Account and sharing
Sharing devices
How the family gets access - and how limited that access is, whether you like it or not.
Sharing lets someone else control your devices from their own account. It's the alternative to handing out your password, and it's always the right way to do it.
How to do it
Sharing is set per device, under the device's Share section.
- The recipient creates their own Shelly account. You can't share with someone who doesn't have one.
- Open the device you want to share.
- Go to Share and add the recipient's email address — the one they registered the account with.
A device can be shared with up to 100 members.
What the person you share with can actually do
This is the big limitation of sharing, and it catches most people out:
The person you share with can only control the device. Nothing else.
| Owner | Person you share with | |
|---|---|---|
| Switch on and off | Yes | Yes |
| Change the device's settings | Yes | No |
| Put the device in a room | Yes | No |
| Put the device in a group | Yes | No |
| Use the device in a scene | Yes | No |
| Update firmware | Yes | No |
The limitation that hurts most is that a shared device can't be used in the recipient's own scenes. Your partner can switch off the outdoor light, but can't build a scene of their own to do it automatically.
The consequence: who should own the home?
Sharing is built for guests and children, not for two adults who share a home on equal terms.

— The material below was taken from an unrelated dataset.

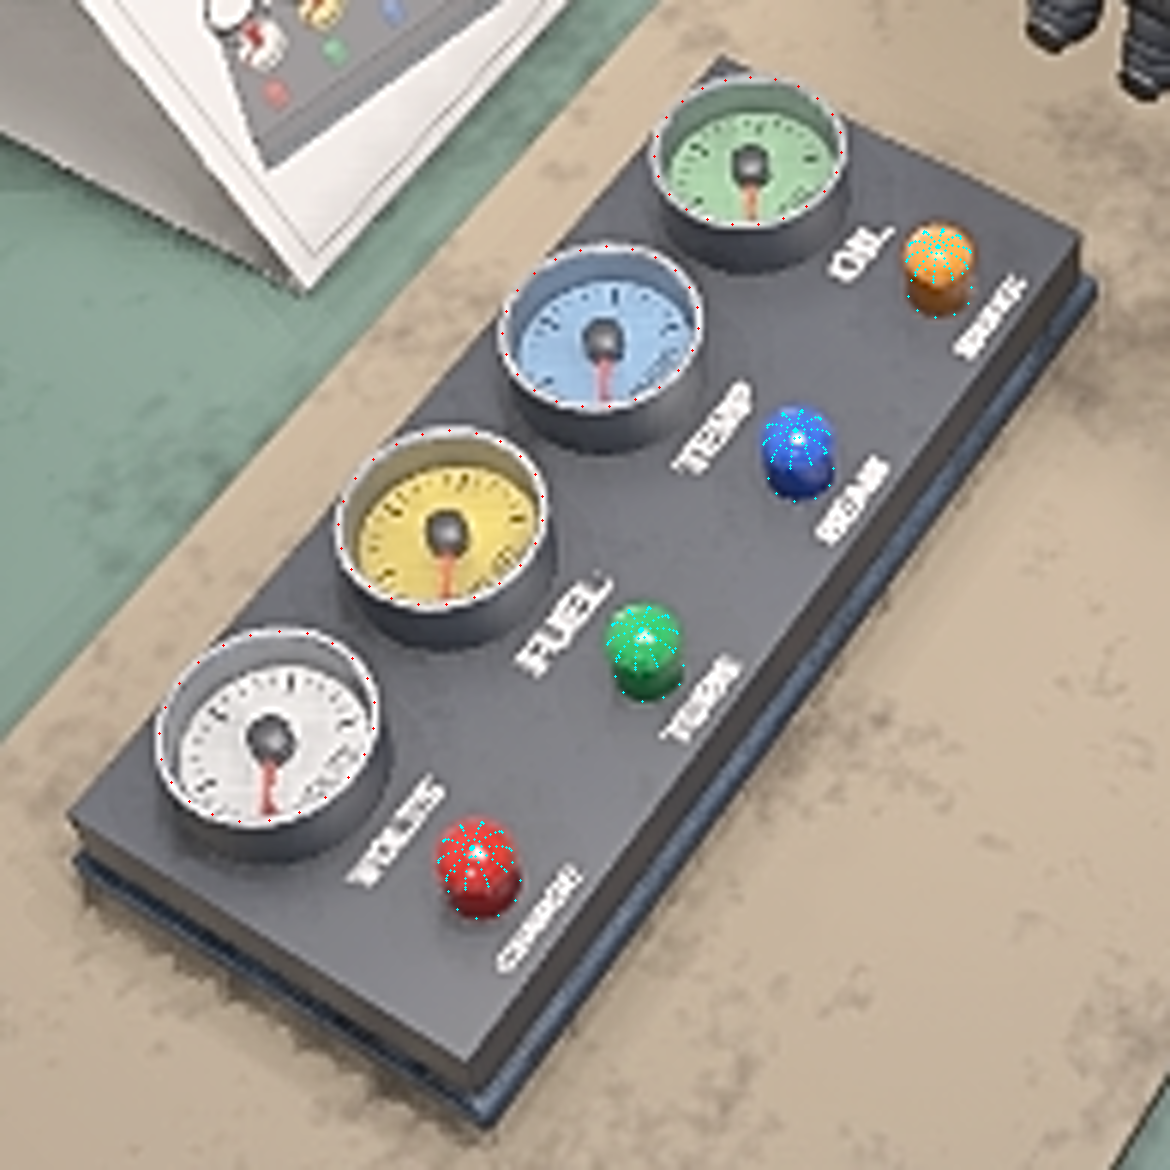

If you both want to build scenes and change settings, the app has no good answer. In practice it comes down to one of two options:
- A household account that you both log in to, with sharing to everyone else. It works, but it breaks the principle that each person should have their own password — and leaves no trace of who did what.

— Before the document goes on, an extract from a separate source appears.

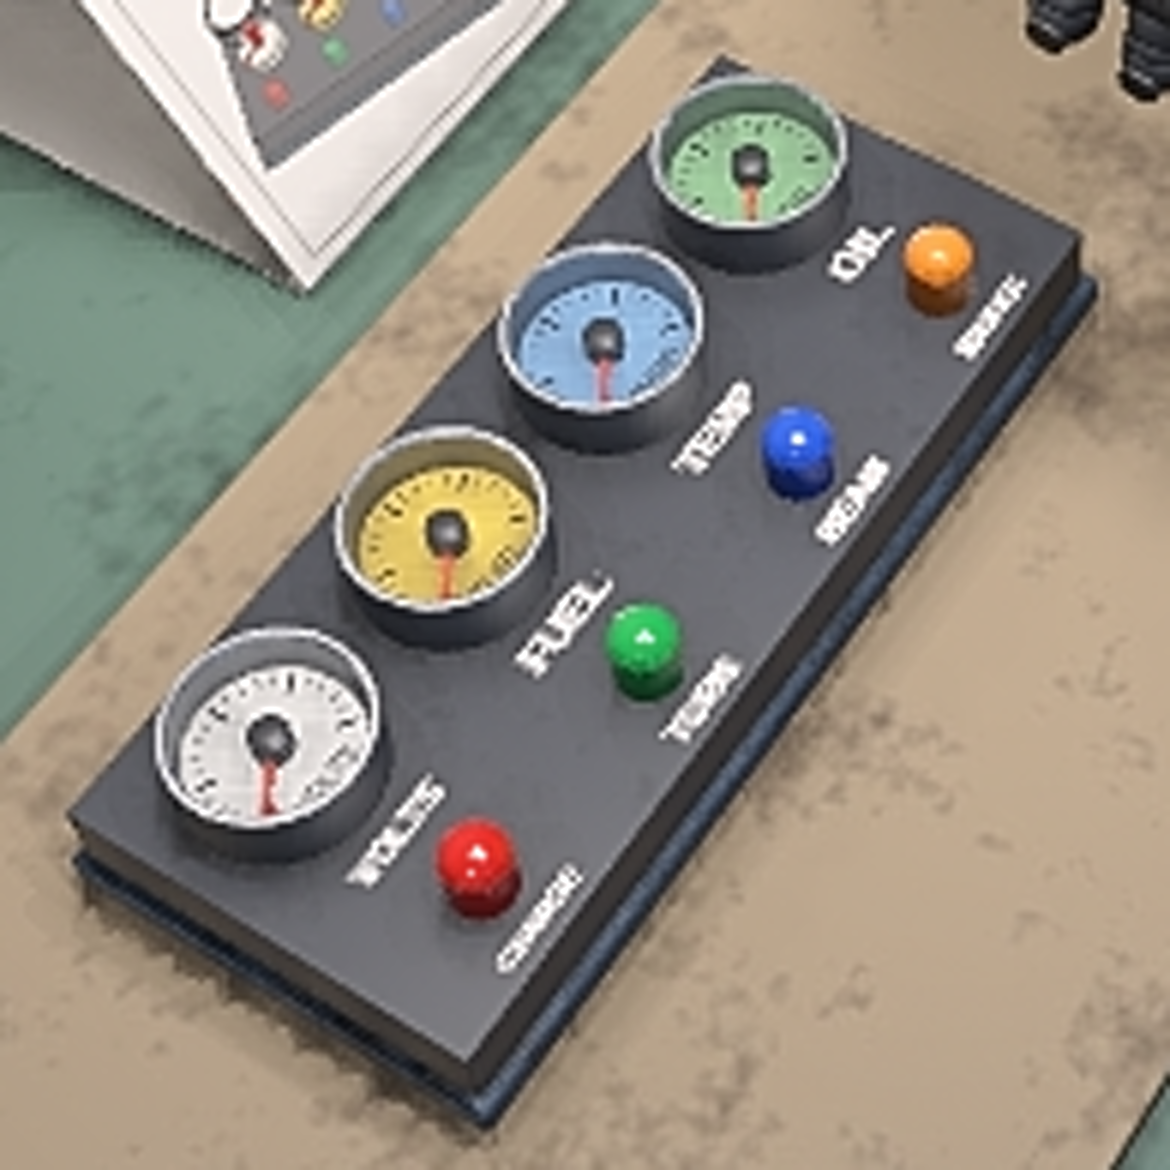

- An owner account, with sharing to the other person. It settles who's responsible, but one of you has to call the other for every change.
We recommend the household account for couples who genuinely share the installation, with a unique password in a shared password manager. But it's a choice with a downside, not a solution.
Removing sharing
Sharing is removed in the same place it was added. The person you shared with loses access immediately.
If someone moves out, or you sell the house: go through your shares. They stay in place until someone removes them, and a device you shared three years ago is still shared today.